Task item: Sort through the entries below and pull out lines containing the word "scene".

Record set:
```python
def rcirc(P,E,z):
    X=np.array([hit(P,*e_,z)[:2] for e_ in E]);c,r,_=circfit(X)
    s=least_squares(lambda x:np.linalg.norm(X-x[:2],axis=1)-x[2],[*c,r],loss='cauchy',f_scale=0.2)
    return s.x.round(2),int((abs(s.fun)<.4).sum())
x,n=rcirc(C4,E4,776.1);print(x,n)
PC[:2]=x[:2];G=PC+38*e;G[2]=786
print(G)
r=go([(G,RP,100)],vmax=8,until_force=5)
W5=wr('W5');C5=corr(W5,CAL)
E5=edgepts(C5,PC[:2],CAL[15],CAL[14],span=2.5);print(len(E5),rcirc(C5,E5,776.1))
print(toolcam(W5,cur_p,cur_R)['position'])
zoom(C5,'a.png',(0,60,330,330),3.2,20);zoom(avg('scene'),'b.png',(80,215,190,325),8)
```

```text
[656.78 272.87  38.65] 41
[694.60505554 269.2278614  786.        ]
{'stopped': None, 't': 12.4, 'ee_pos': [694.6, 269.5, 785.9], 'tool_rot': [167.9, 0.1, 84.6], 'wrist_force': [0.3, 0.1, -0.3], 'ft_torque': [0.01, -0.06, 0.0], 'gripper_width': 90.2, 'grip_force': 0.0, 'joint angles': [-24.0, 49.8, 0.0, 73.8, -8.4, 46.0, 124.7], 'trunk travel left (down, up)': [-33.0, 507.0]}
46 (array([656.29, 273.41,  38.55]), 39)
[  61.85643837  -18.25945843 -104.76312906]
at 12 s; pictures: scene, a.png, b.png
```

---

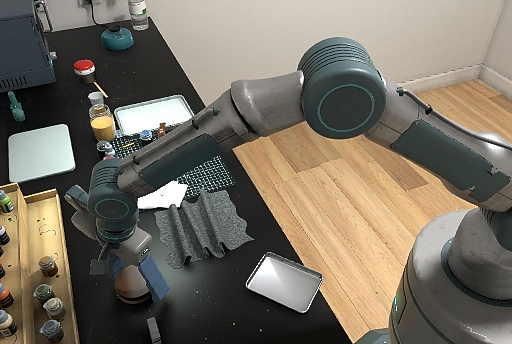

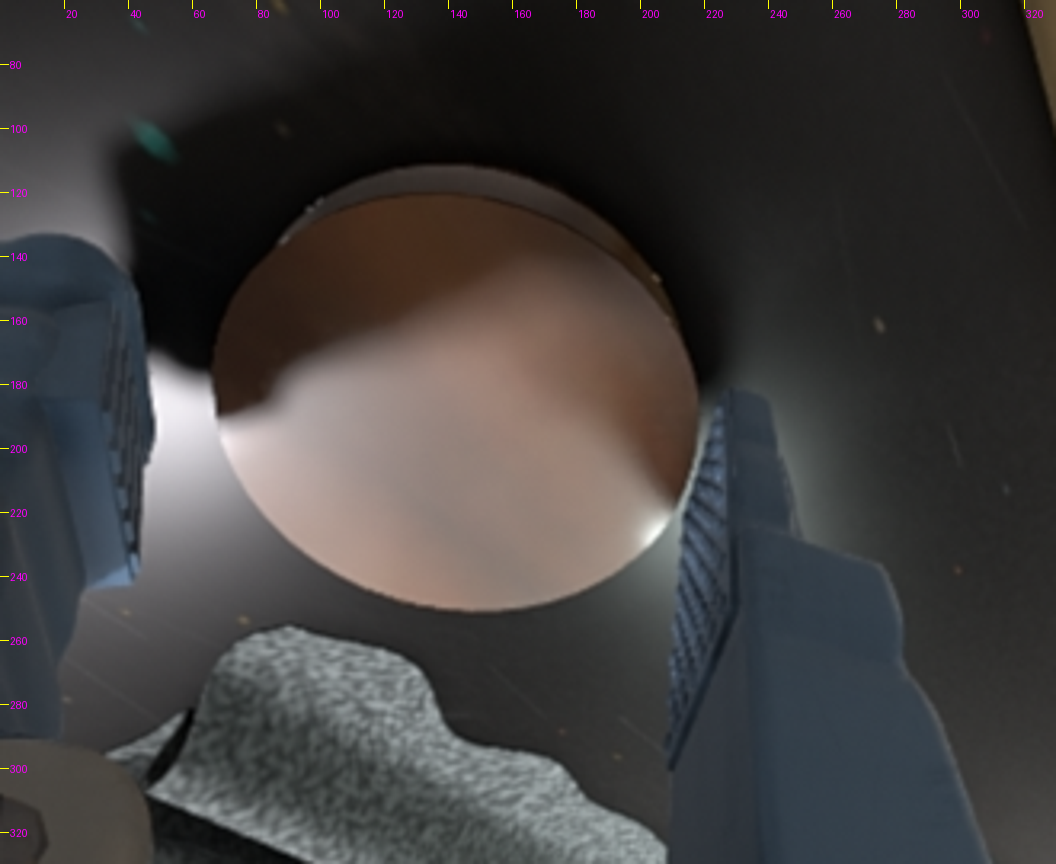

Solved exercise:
zoom(C5,'a.png',(0,60,330,330),3.2,20);zoom(avg('scene'),'b.png',(80,215,190,325),8)
at 12 s; pictures: scene, a.png, b.png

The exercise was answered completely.